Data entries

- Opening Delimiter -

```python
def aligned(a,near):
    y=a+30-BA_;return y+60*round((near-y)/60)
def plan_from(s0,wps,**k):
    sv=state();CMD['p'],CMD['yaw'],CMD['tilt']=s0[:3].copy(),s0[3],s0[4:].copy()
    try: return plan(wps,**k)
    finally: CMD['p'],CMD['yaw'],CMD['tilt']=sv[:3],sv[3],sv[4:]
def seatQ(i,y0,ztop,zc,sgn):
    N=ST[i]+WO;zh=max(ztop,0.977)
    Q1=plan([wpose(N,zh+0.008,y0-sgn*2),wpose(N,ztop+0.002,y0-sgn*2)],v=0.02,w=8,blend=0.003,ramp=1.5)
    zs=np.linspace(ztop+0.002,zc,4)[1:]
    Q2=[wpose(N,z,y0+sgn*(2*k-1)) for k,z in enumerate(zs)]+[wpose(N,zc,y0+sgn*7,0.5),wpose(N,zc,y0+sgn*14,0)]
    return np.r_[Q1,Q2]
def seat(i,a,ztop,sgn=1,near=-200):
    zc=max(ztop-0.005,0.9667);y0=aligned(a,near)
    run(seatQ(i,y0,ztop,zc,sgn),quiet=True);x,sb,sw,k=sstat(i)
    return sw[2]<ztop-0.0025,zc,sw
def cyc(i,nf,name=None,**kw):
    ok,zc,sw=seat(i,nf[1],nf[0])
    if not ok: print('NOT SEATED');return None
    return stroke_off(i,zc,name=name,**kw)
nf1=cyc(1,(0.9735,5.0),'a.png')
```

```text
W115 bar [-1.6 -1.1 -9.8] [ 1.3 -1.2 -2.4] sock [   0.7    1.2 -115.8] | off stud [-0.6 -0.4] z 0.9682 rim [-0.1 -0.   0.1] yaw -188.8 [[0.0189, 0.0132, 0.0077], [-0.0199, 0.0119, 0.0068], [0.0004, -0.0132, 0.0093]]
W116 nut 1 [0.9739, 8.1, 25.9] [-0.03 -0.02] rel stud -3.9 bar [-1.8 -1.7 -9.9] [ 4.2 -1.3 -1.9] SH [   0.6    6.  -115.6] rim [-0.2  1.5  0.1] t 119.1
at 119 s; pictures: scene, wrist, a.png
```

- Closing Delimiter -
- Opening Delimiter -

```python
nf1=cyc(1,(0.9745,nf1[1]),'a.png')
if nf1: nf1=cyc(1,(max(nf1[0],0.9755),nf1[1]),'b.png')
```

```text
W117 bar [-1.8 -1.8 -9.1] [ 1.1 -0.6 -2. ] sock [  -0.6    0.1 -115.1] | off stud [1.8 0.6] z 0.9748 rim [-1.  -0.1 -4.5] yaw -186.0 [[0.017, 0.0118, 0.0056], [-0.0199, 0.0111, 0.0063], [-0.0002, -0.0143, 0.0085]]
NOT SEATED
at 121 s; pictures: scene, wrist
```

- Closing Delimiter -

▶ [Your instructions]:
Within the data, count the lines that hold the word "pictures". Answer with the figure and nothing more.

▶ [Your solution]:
2